Екатерина Ивановна подняла голову, посмотрела на него и заплакала еще горше.

— Прости меня, сынок… прости… — сквозь рыдания говорила она. — Это я виновата. Не хотела я, чтоб он был отцом твоим. Обманула тебя. Прости меня, Женюшка! И фамилию его не дала тебе. — Мать встала с лавки, подошла к сыну, прижала к себе. — Ради тебя только и живу. Один ты у меня на всем белом свете.

— Не надо, мам, не плачь… — всхлипывая, утешал Женька. — Я его сам ненавижу. Ненавижу! Вырасту, я ему отомщу за тебя!..

…— Мама, ведь прошло двадцать пять лет, как кончилась война, — заговорил Евгений. — Неужели ты и сейчас все ждешь, надеешься?

— Как тебе сказать, сынок… — Она привлекла его голову к себе, помолчала. — Иной раз глянешь на дорогу, что со станции ведет, а по ней идет кто-нибудь, и сердце так и сожмется комочком, так и запрыгает в груди. Картуз вроде знакомый покажется, или походка, или еще что… Умом-то, оно конечно, понимаешь, а вот сердцем… Что ж с ним сделаешь? Почитай, лет пять как сны перестали мучить, да и то не совсем. Намедни вот опять Матвей приходил. И опять по ржи уходит, уходит от меня, я за ним и никак догнать не могу. И лампу вот по ночам жгу, правда, теперь уже для тебя, да все равно… Матвей мой, он… — она замялась на секунду, не в силах, видно, произнести слово «покойник», — иногда задержится где с дружками. Вот и я жгла лампу и ждала его. А потом Женя с Петей в пургу или непогоду из школы на ее огонек шли. И сейчас случается иногда: проснусь среди ночи, и так станет нехорошо, так заноет в груди, все ждешь чего-то, — возьму да и зажгу лампу. Да навсегда, видно, заблудились мои соколики в чужих степях. Не забывай, прилетай иногда на ее свет, Женюшка.

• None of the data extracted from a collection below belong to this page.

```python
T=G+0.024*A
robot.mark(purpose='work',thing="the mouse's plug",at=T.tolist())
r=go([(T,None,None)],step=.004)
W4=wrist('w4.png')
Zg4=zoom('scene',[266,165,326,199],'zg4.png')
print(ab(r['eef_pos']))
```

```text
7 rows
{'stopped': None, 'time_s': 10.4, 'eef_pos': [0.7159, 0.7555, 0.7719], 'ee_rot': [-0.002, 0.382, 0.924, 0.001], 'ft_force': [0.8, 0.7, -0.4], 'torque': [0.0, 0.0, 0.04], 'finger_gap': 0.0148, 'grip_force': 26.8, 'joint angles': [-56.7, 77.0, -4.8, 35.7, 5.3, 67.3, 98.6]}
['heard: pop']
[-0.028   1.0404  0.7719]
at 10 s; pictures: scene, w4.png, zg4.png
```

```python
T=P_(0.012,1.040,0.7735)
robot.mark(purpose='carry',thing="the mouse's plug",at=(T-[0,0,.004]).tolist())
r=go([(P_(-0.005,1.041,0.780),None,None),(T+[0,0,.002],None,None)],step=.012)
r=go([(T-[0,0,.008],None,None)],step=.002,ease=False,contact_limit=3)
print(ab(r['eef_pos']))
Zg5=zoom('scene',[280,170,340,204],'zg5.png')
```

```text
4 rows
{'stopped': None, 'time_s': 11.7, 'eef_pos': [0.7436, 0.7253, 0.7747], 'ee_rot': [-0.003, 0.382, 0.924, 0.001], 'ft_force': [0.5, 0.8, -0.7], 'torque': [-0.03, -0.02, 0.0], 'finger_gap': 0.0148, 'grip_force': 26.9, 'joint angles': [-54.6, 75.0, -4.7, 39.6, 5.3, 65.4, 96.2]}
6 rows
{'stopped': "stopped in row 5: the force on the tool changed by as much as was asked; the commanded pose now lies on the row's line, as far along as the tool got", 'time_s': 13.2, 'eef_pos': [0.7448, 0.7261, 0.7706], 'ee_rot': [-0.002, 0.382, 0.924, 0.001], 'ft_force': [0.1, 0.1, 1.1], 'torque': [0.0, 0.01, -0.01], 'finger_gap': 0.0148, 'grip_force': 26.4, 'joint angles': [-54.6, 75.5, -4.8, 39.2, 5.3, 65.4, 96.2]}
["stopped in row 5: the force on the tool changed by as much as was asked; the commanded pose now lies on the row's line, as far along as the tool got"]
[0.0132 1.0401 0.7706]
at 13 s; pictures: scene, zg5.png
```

Сын молчал, борясь с волнением.

— Мам, я помирюсь с Наташей. Обещаю тебе, — сказал вдруг он.

В окно вползало утро. Через несколько мгновений должно было взойти солнце. Они ждали его первых лучей, каждый думая о своем и вместе — об одном и том же. Они знали: первый луч упадет на пол, медленно проползет по стене, упрется в рамку с фотографией и ярким розовым цветом подсветит огромный креповый бант на ней.

Начинался новый день, и будут, наверное, в нем и радости и огорчения, и встретит их Екатерина Ивановна Кудряшова спокойно, без суеты и страха. Радостями поделится со всеми, щедро, как эта земля, на которой она выросла и в заботах о которой состарилась; горе спрячет в себе, и не согнется под его тяжестью, и будет идти по жизни с открытым лицом и чистой совестью.